This article discusses a recent Administrative Council for Economic Defence (CADE) decision on the definition of 'de facto control' for the purposes of Brazilian competition law and its consequences for practitioners.

Overview

In most jurisdictions, the definition of 'control' plays a decisive role in determining whether a transaction is subject to mandatory review and which companies are relevant for the competitive assessment of a deal. Brazil is no exception.

According to Brazilian competition law and regulations, a transaction is reportable only if (among other criteria):

  • one economic group has a turnover or volume of business that exceeds R750 million in the last fiscal year before the transaction; and
  • another economic group has a turnover or volume of business in Brazil that exceeds R75 million in the last fiscal year before the transaction.

However, the definition of 'economic group' is not always clear.

In a recent decision (Gavea/Chilli Beans), CADE consolidated the understanding that the concept of economic group includes not only companies in which the parties and their group own a controlling shareholding or a relevant minority interest (equal to or above 20% of the total or voting stock), but also all entities that are de facto controlled by the group – even if no stock is held in said entities.

While this decision does not materially change CADE's decisional practice, it highlights the uncertainty that practitioners face on a daily basis: there is no statutory definition of what constitutes 'control' under Brazilian competition law (least of all external control) and no guidelines on the topic other than those addressed in CADE's decisional practice.

When franchising agreements confer control

Franchising agreements do not typically confer control over the franchisee; however, exceptions exist. In Brazil, CADE recently indicated that some types of franchising structure may create de facto economic dependence between the franchisee and the franchisor.

In Gavea/Chilli Beans, CADE indicated that the business format franchising model in question granted the franchisor decisive influence (control) over how the franchisee managed and conducted its business, which could have led the market to believe that all franchisees operated as a single economic entity. CADE further determined that Chilli Beans' franchisees could not influence the way in which their products were sold; instead, franchisees had to abide by the commercial guidelines established by the franchisor.

According to CADE, this type of arrangement would give the franchisor contractual control over all franchisees, even if they had full autonomy on other matters, such as investment decisions and costs and expenses (eg, the acquisition of inputs, the hiring of personnel and rent).

Consequences for practitioners

The decision confirms CADE's decisional practice,(1) which provides that control may exist even when there are no structural links and no capital holdings between two companies.

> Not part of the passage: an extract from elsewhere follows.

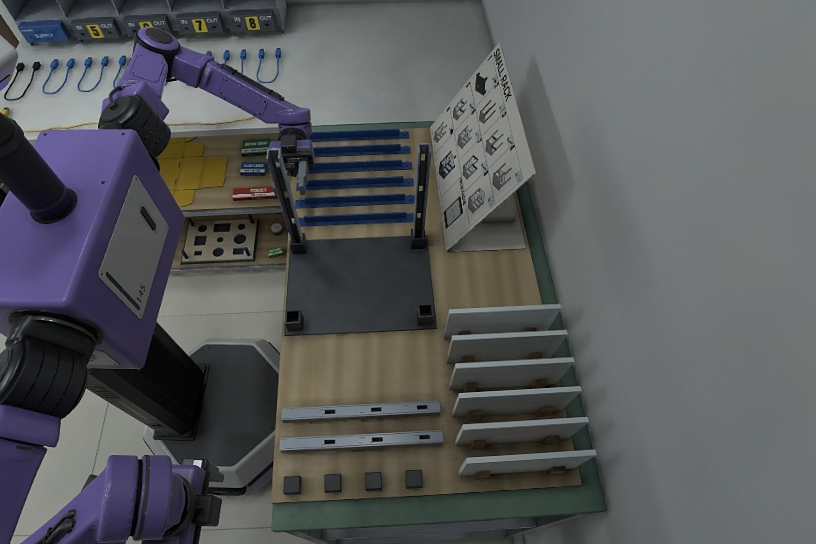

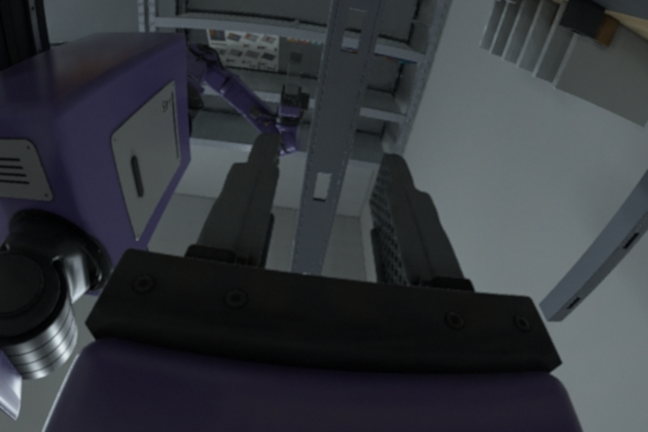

In particular, it lists certain criteria that practitioners should consider when assessing whether contractual arrangements (eg, distribution models) that involve some level of influence of one company over another create control between them – namely:

  • the level of integration between the companies' activities resulting from the agreement (ie, whether the agreement creates economic dependence between the parties);
  • the freedom of the parties to determine their own commercial policies and strategy (eg, to set their prices);
  • whether the parties present themselves as a single economic enterprise to the market (eg, by using the same brand); and
  • whether the members of the network created by the agreements (if any) compete.

Comment

As described above, CADE has established in its decisional practice certain criteria that companies should consider when determining whether their contractual relationships with close partners (eg, franchisees and distributors) may confer de facto control. In short, the higher the level of such partners' independence, the lower the chances that the authority will consider them to be part of the same group.

However, the criteria above are somewhat unclear and do not allow companies to assess, with sufficient certainty, whether an agreement creates de facto control. Moreover, there is limited case law on the topic, which do not establish general standards on how to determine the meaning of 'de facto control' under Brazilian competition law.

CADE has already taken a positive step in listing the criteria that it considered when defining de facto control in recent decisions. A welcome next step would be to consolidate the standards used in concrete cases in order to prepare clear guidelines and a more general framework that could reduce uncertainty for companies seeking to do business in Brazil.

Endnotes

(1) Unilever PLC v Unilever NV and PricewaterhouseCoopers Contadores Públicios Ltda/PwC Strategy & do Brasil Consultoria Empresarial Ltda/PwC Strategy & Consutoria Empresarial Ltda.